Certaines professions imposent un statut spécifique. Les avocats, experts-comptables, médecins, architectes, agents immobiliers doivent souvent être en EI ou en société d'exercice libéral (SEL). Vérifiez auprès de votre ordre professionnel avant de choisir. J'ai un ami kiné qui a voulu passer en SASU – impossible. Il est resté en EI.
Changer de statut : combien ça coûte et comment faire ?
Le changement de statut, c'est le grand tabou. On se dit qu'on choisit une fois pour toutes. Faux. J'ai changé trois fois en quatre ans. Voici ce que ça coûte réellement :
- Micro-entreprise → EI classique : 0 €. Simple déclaration de cessation et réinscription en EI.
- Micro-entreprise → EURL/SASU : 500 à 2 000 € (frais de création de société, publication, greffe).
- EI → EURL : 1 500 à 3 000 € (apport des actifs, cession de fonds, frais de notaire si immobilier).
- EURL → SASU : 500 à 1 000 € (transformation de société, modifications statutaires).
Le vrai coût, c'est le temps : comptez 2 à 4 semaines de démarches pour un changement simple, 2 à 3 mois si vous devez passer devant le greffe. Pendant ce temps, vous ne facturez pas.
Mon conseil : ne restez pas bloqué dans un statut qui ne vous convient plus. J'ai perdu 3 mois à hésiter à passer de la micro à l'EI – j'aurais dû le faire dès que mon chiffre d'affaires a dépassé 35 000 €.
Pourquoi les banques préfèrent toujours la SASU (et comment en profiter)
Un point qu'on oublie souvent : les banques regardent le statut juridique pour accorder un prêt. En micro-entreprise ou EI, vous êtes considéré comme un « travailleur indépendant » – catégorie risquée. En SASU ou EURL, votre société est une personne morale qui peut emprunter.
J'ai tenté un prêt immobilier en 2022 avec mon EI. Refusé, malgré 60 000 € de revenus annuels. J'ai transféré mon activité en SASU, attendu 12 mois de bilans, et obtenu un prêt de 250 000 € à 2,8 %. La différence ? La banque voyait une société avec un historique comptable, pas un individu.
Si vous avez un projet d'achat immobilier dans les 3 ans, la SASU est quasiment obligatoire. L'EURL aussi, mais les banques demandent souvent un apport personnel plus élevé (30 % contre 20 % pour la SASU).
Le statut idéal n'existe pas – mais vous pouvez éviter mes erreurs
Après quatre ans de tests, trois statuts, et une belle collection d'erreurs, je peux vous dire une chose : le meilleur statut est celui que vous changerez sans regret. Ne cherchez pas la perfection dès le départ. Commencez en micro-entreprise pour tester votre idée. Passez en EI dès que vous avez des frais importants. Basculez en SASU quand vous gagnez plus de 80 000 € ou que vous voulez emprunter.

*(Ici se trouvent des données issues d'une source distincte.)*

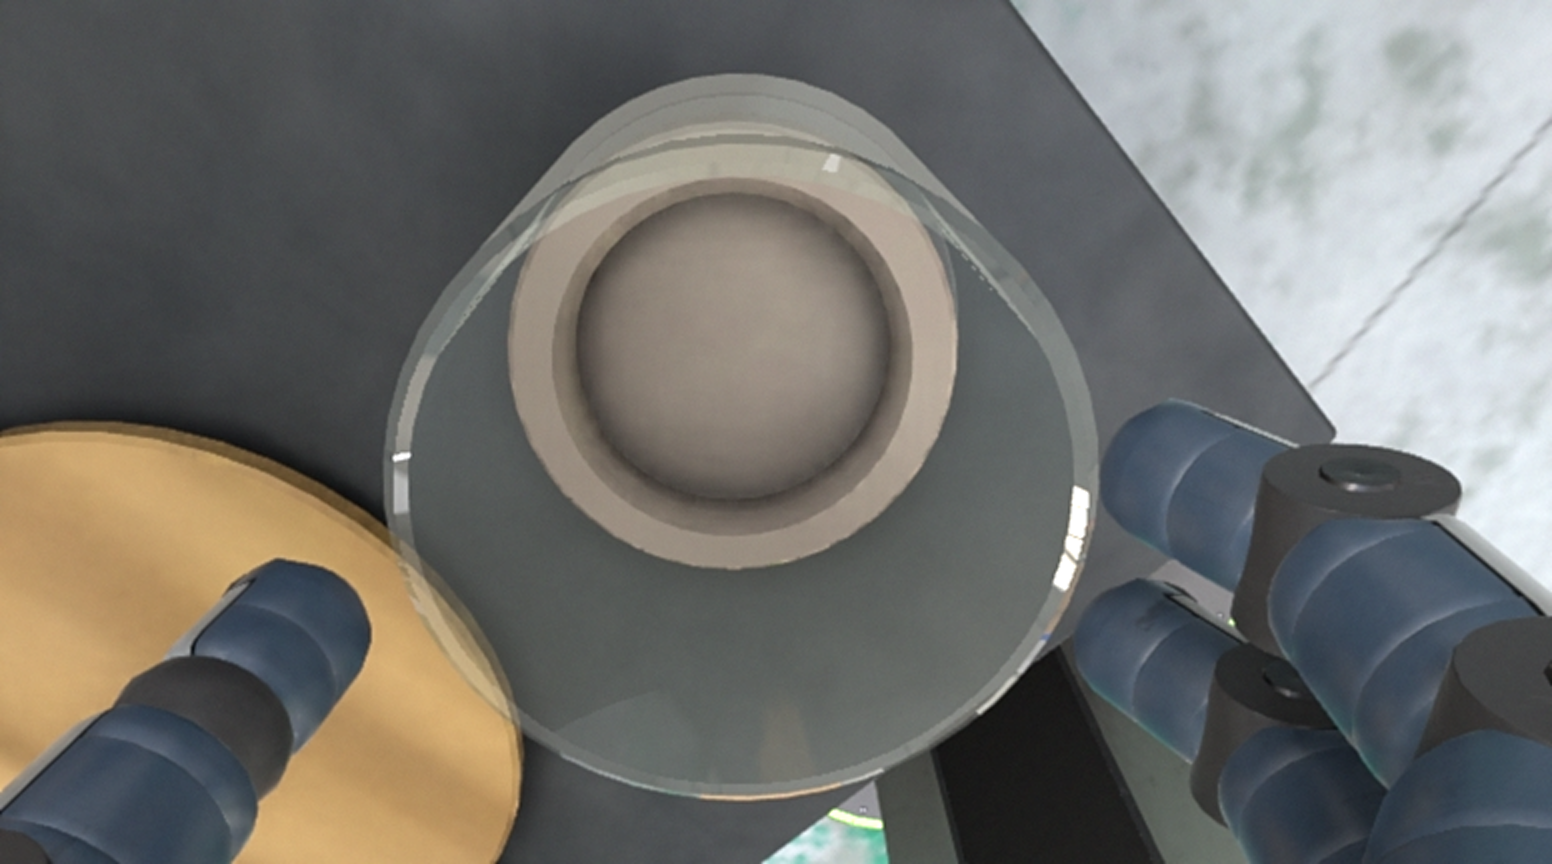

Et surtout, n'ayez pas peur de vous tromper. Chaque changement vous apprend ce qui marche pour vous. Moi, je suis resté en EI pour mon activité principale – et je dors bien la nuit. Mais j'ai gardé une SASU dormante pour les projets à risque. C'est mon compromis.
Alors, par où commencer ? Posez-vous les quatre questions ci-dessus. Si vous êtes en dessous de 30 000 € et sans risque, foncez en micro-entreprise. Si vous hésitez encore, appelez un expert-comptable – une consultation de 150 € vous économisera peut-être des milliers d'euros. Moi, j'aurais dû le faire plus tôt.